Nessa direção, este artigo aborda o tema do excesso no histórico vivencial do sujeito e seus importantes efeitos traumáticos na vida do sujeito. Para tal, com base no relato de um material clínico, são desenvolvidas reflexões a fim de ilustrar a essencial relação entre as experiências de vida e as condições da realidade intrapsíquica. Por essa experiência de escuta, são enfatizados os efeitos psíquicos decorrentes da condição na qual o excesso marca a singularidade da história de uma paciente.

A proposição do caso clínico como material de discussão sobre os aportes da psicanálise como teoria, método e técnica se fundamenta nas proposições de Magtaz e Berlinck (2012) a respeito da relevância desse tipo de material para a pesquisa em psicanálise. O relato de caso representa a possibilidade de trabalho diante de um problema de investigação e constitui um alicerce para pesquisa (Magtaz & Berlinck, 2012). O material desenvolvido a partir de um relato de caso aborda, segundo os autores, o que foi impactante ao clínico diante de seu estado de atenção flutuante. Baseando-se no preceito de escuta via atenção flutuante, o clínico se depara com o surpreendente, por meio do relato daquilo que lhe capturou atenção, no qual se dá o trabalho de transformação de processos primários em secundários (Magtaz & Berlinck, 2012).

Nessa direção, a interpretação de um caso acontece no trabalho de significação do que foi vivido na transferência. Diante dessa constatação, ao interpretar um caso, busca-se favorecer o pensamento metapsicológico com base na formulação de um problema de pesquisa e em um trabalho de associação por parte do clínico. Portanto o material clínico destina-se a uma transformação metapsicológica e ao questionamento do tema suscitado pela escuta do caso. Logo, segundo os autores, trata-se de

Pensar na construção de uma representação figurativa para o vivido da clínica (para o processo primário) como sendo uma elaboração secundária, uma interpretação ou a possibilidade mesma de transformar vivência em experiência socialmente compartilhada (Magtaz & Berlinck, 2012, p. 78).

O intuito deste artigo é, portanto, refletir sobre uma situação clínica na qual a condição de escuta foi marcada pela repetição de relatos de violência oriunda da realidade externa a qual, ao ultrapassar as possibilidades do sujeito para sua metabolização, invade a realidade psíquica, provocando importantes fraturas na condição de ser da paciente em questão. Busca-se, assim, explorar as implicações na estruturação do sujeito psíquico de vivências da ordem do traumático as quais, repetidamente, marcam sua história. Trata-se de apresentar reflexões teóricas e técnicas a partir de uma experiência clínica.

 

2. O CONTEXTO INTERSUBJETIVO: ENCONTROS SOB O IMPACTO DO EXCESSO

Sabe-se que, quando não há alguém disponível tanto fisicamente quanto psiquicamente, na situação de encontro primordial, poderá haver comprometimento na organização psíquica infantil. Se, porventura, a mãe (ou um substituto) não puder dar conta das excitações da criança, em razão de suas próprias angústias ou fragilidades, essa situação pode se tornar arrasadora, acarretando danos permanentes no sentido da estruturação de um psiquismo que se constitui na condição de desespero e de invasão de intensidades psíquicas diante das quais não há possibilidades de auto-organização.

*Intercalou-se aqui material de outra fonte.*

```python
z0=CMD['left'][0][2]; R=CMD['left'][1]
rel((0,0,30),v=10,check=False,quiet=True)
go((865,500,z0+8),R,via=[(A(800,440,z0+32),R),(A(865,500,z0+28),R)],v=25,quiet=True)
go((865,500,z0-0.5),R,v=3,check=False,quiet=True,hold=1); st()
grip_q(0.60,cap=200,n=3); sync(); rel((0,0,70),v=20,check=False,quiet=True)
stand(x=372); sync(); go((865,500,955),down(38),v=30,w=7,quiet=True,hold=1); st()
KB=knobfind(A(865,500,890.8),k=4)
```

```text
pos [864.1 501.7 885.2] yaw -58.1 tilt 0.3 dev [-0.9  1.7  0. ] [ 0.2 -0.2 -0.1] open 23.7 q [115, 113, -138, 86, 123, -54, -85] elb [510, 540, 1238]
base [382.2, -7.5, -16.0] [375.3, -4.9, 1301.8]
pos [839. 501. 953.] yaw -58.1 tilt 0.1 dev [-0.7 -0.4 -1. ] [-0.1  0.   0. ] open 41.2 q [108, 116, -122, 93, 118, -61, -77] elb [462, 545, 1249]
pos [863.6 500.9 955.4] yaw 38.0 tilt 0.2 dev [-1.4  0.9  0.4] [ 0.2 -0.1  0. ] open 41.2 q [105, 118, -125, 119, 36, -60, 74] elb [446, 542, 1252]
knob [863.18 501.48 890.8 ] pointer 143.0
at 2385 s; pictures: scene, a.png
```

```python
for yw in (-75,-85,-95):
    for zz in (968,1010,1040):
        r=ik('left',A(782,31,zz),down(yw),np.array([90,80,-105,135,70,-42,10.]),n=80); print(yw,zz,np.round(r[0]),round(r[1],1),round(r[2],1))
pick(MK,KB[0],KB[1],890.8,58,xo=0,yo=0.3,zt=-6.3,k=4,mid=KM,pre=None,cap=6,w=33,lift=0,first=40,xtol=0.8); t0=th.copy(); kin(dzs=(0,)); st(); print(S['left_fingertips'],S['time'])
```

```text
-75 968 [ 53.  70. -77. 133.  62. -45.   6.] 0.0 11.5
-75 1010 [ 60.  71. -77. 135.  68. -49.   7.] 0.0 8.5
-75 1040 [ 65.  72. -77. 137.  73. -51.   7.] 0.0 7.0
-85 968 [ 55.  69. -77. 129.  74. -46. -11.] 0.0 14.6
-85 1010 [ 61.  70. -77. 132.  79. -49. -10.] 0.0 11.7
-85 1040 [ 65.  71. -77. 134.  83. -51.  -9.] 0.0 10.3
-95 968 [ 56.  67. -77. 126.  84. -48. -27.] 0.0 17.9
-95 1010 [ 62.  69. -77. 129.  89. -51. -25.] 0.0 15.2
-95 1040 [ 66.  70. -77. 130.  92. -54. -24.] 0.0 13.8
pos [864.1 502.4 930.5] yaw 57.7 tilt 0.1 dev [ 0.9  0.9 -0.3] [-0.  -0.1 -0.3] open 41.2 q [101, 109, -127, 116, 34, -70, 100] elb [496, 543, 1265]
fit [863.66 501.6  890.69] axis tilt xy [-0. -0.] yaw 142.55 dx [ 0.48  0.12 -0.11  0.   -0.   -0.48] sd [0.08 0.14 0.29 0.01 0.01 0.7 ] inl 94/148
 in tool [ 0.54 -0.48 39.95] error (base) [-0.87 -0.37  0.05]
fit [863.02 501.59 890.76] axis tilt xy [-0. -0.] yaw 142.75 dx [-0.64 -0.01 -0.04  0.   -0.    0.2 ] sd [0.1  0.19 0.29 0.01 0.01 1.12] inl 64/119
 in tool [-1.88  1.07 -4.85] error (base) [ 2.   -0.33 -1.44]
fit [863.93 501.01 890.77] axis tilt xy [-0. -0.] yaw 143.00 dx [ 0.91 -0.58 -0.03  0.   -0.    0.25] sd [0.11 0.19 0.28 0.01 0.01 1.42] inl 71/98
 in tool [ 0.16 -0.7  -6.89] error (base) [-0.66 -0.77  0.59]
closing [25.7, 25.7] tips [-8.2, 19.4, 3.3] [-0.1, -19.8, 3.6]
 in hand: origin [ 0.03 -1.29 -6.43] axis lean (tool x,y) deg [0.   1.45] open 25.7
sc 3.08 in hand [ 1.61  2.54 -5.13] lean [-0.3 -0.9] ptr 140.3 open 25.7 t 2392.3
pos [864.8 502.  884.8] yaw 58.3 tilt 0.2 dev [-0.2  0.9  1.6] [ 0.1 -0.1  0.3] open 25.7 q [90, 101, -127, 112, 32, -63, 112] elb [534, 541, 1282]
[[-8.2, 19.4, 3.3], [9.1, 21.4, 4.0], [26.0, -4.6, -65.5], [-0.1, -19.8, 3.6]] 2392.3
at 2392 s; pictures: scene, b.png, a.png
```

Para a psicanálise, o Eu é uma unidade psíquica que não está desde o início, e sua constituição mantém estreita relação com a qualidade do que lhe é ofertado a partir de fora (Freud, 1914). Dessa forma, o trajeto identificatório de um sujeito conta da modalidade e intensidades dos encontros que marcaram sua história (Hornstein, 1989). Uma vez que a estruturação do Eu ocorre a partir dos investimentos maternos que exercem sobre a criança uma modalidade necessária de violência simbólica, ou seja, apesar de a mãe se adequar às necessidades do bebê, o seu estilo é imposto via cuidados que outorga a ele. Assim, não há como evitar que a criança seja exposta a excessos, já que o discurso com o qual se depara é, por si só, uma realidade não compreensível. Portanto, constata-se que o ego surge "a partir de uma história preexistente, uma história identificatória" (Hornstein, 2008, p. 29).

As condições inaugurais do narcisismo da criança estão entrelaçadas à qualidade do investimento parental (figuras primordiais). Ao ser tomada como objeto de investimento amoroso por seus pais, inaugura-se a necessária condição de ilusão narcísica na qual a criança representa para estes um objeto catalisador de sua atenção e amor. Porém, nos casos nos quais o Eu não pode desfrutar das intensidades de prazer decorrente desses investimentos, configura-se um cenário de padecimento psíquico.

Segundo Moraes e Macedo (2011), os enunciados identificatórios que configuram o campo do traumático são impeditivos para o acesso à alteridade por parte do sujeito, capturando-o na repetição oriunda das intensidades vividas em sua história. Trata-se, portanto, de compreender o efeito do traumático como elemento presente no campo intersubjetivo no qual o sujeito recebe o que está aquém de suas demanda e necessidade para constituir-se como sujeito psíquico.

Eis que, na história de Marta, encontram-se elementos que auxiliam a reflexão sobre a temática do efeito do traumático na realidade psíquica. No desvelar de suas vivências no processo de escuta, Marta descortina os dramáticos efeitos de um excesso real de abandono e maus-tratos efetivamente experienciados. A paciente passou boa parte de sua infância em um abrigo sem ter conhecimento sobre quem era sua mãe biológica. Aos 8 anos, foi adotada por um casal que já tinha filhos. Nessa família, seu papel sempre foi claramente definido, era a empregada da casa. Costumava passar as férias na casa dos avós adotivos, situações nas quais o avô paterno abusava dela sexualmente. Nesse sentido, constata-se que, desde o princípio, a história de Marta está indelevelmente marcada por vivências de abandono, abuso e exploração.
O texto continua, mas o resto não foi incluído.